Instead of exploring the possibilities in a poetic response to genocide, Ravikumar hopes to stun us with the report and with the graphic violence of personal testimony, apart from offensive proclamations of the loss of intensity in poetic voices from Eelam.

Book review: A poetic response to genocide

Book: Give Us This Day A Feast of Flesh
ND Rajkumar
Navayana
Rs180
110 pages

Book: Waking Is Another Dream: Poems On The Genocide In Eelam
Cheran, VIS Jayapalan, Yesurasa, Latha, Ravikumar
Navayana
Rs180
68 pages

ND Rajkumar’s Give Us This Day A Feast of Flesh, as the title indicates, is a violent and volatile collection of poems. As a member of the kaniyar caste among the Dalits in Tamil Nadu, Rajkumar uses the shamanistic, magical and supernatural, with which the kaniyars are associated, to fashion an aesthetic that can seem anarchic and is certainly destabilising in its effects on the reader.

The anarchism is not some mindless celebration of the irrational. It has a very clear politics, which is the recovery of a non-Hindu, pagan and disruptive pantheon and cosmology, and this politics is fraught with the risks of such an enterprise as much as infused with its power. Sexual violence and the erotic are the fulcrum of this world and Rajkumar’s employment of the feminine cuts both ways.

If the goddesses Kollangattu Amman, Isakki, Ayani Ottu Thamburan are, in his reading, manifestations of vengeance for sexual violence faced by the Dalit woman at the hands of upper caste men, he is not averse to poems that make capital out of the violation of upper caste women by lower caste men. If his Kali restores to her a wildness erased in her domestication by institutionalised Hinduism, his Mohini is not very different from the patriarchal construction of her as a seductress.

While many poems enact the invocation of spirits, ritual possession and trance-like states, the effects are similar. While on the one hand, they terrorise the upper caste world with the powers of malice and revenge, there is no form for the Dalit outside of these extreme shapes of reactive intensity.

Swirling, rolling in fire, poisoning, drum-beating, screaming, engaging in violent acts: this is the Dalit element for Rajkumar. While it may have the power in a poem to invert the docile lamb into a free spirit goring the good shepherd in a critique of Christianity, the repetitive invocation of avenging and revenging, dancing and howling seems to achieve the dismantling of hegemonic Hinduism and the assertion of Dalit identity too easily, often leaving other hegemonic formations (like patriarchy) intact.

While the reader may dwell upon the disorienting effects of these poems, she is advised to stay well clear of the Afterword by translator Anushiya Ramaswamy.
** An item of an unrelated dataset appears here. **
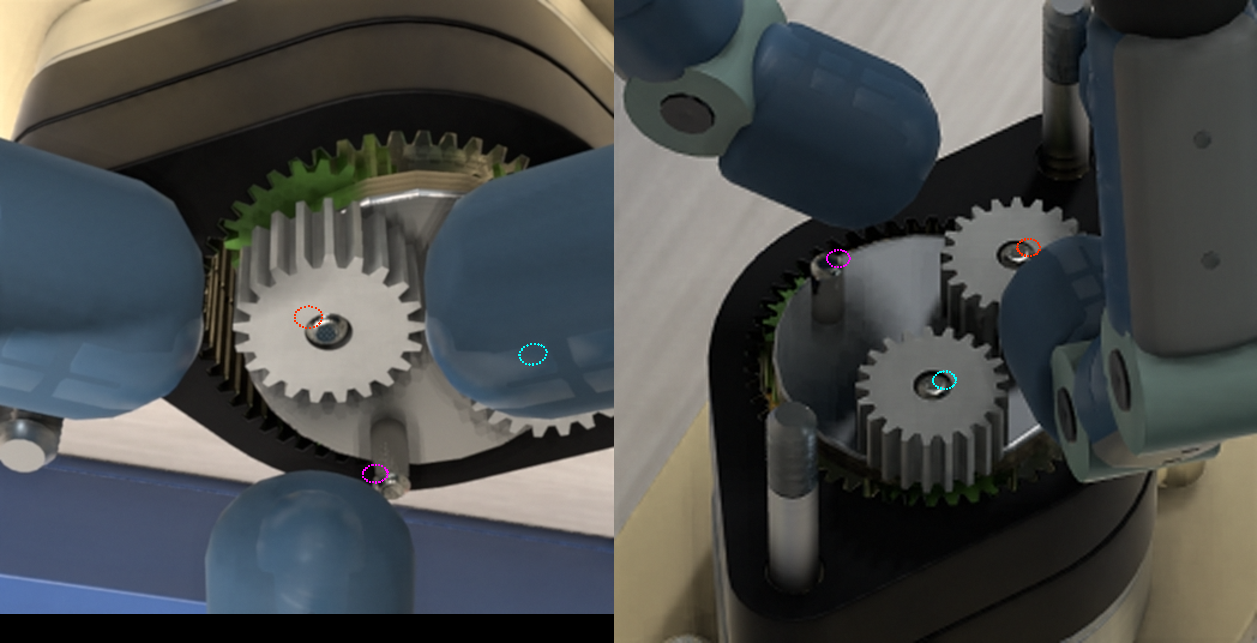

Riddled with contradictions (Rajkumar’s goddesses are both pre-caste and responding to caste violation, he is both beyond and outside the system and yet overturning it, both a poet of Enlightenment reason and non-rational premodernity), bad analogies (with African Americans, Imre Kertesz, Greek daemons, the Furies), making impossible claims for the poet (that he offers a different epistemology altogether, that his is an amoral universe, that he is beyond identity) and dropping heavy-duty names (Lacan, Derrida, Paul de Man, Machiavelli, Hegel, Nietzsche) to justify those claims, it is the perfect example of why academia has a bad name.
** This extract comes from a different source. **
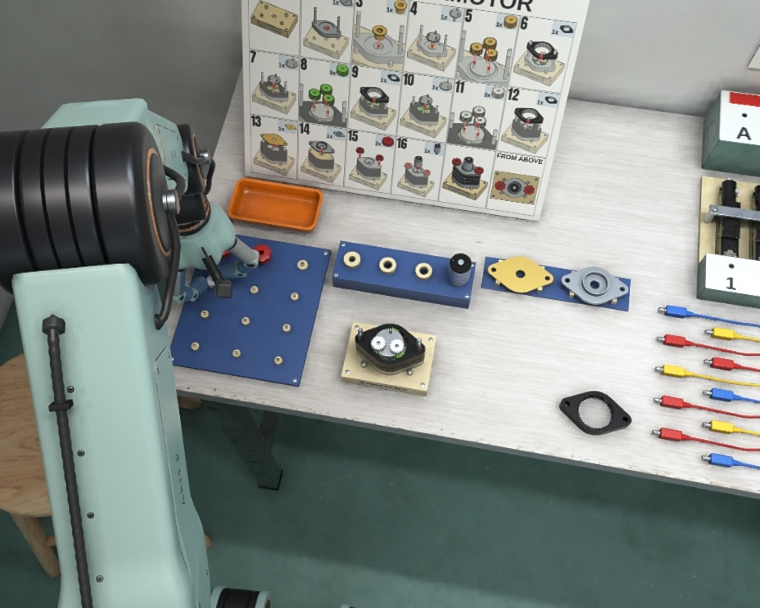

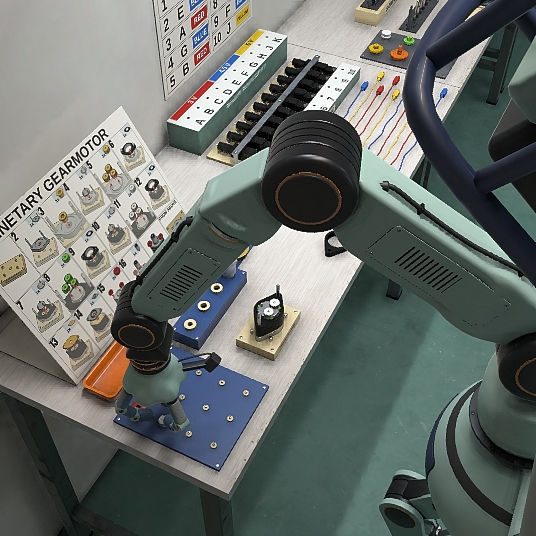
Not that poets and activists do much better, as Ravikumar’s Introduction to Waking Is Another Dream: Poems On The Genocide In Eelam makes clear. Instead of exploring the possibilities in a poetic response to genocide, Ravikumar hopes to stun us with the report and with the graphic violence of personal testimony, apart from offensive proclamations of the loss of intensity in poetic voices from Eelam.
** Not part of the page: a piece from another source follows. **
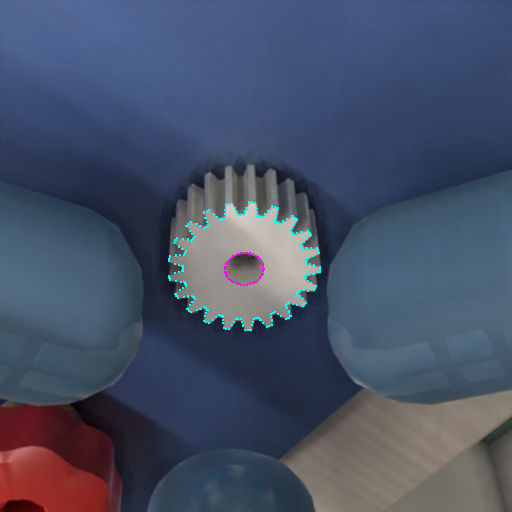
That such a sense of loss is highly misplaced is clear in the poetry of Cheran that opens the volume. Understated, settling for a quiet metaphor or image instead of the screaming headline, Cheran manages to say much while “Unruffled/never breaking his silence/he writes a poem.” Latha also makes the Tamils into stones and trees, uprooted from the landscape where now a fair Buddha has sprouted whose hair has a flower and the poet-protagonist’s vengeance “rages on in the flower’s flame.”

Houses take on weird shapes, the flags of banks reach out to the skies, the wind breaks an old man’s stick. These images evoke the ravaged world of the Sri Lankan Tamil even more than “the dead coming alive in your dreams” later. These two poets alone make this anthology worth it.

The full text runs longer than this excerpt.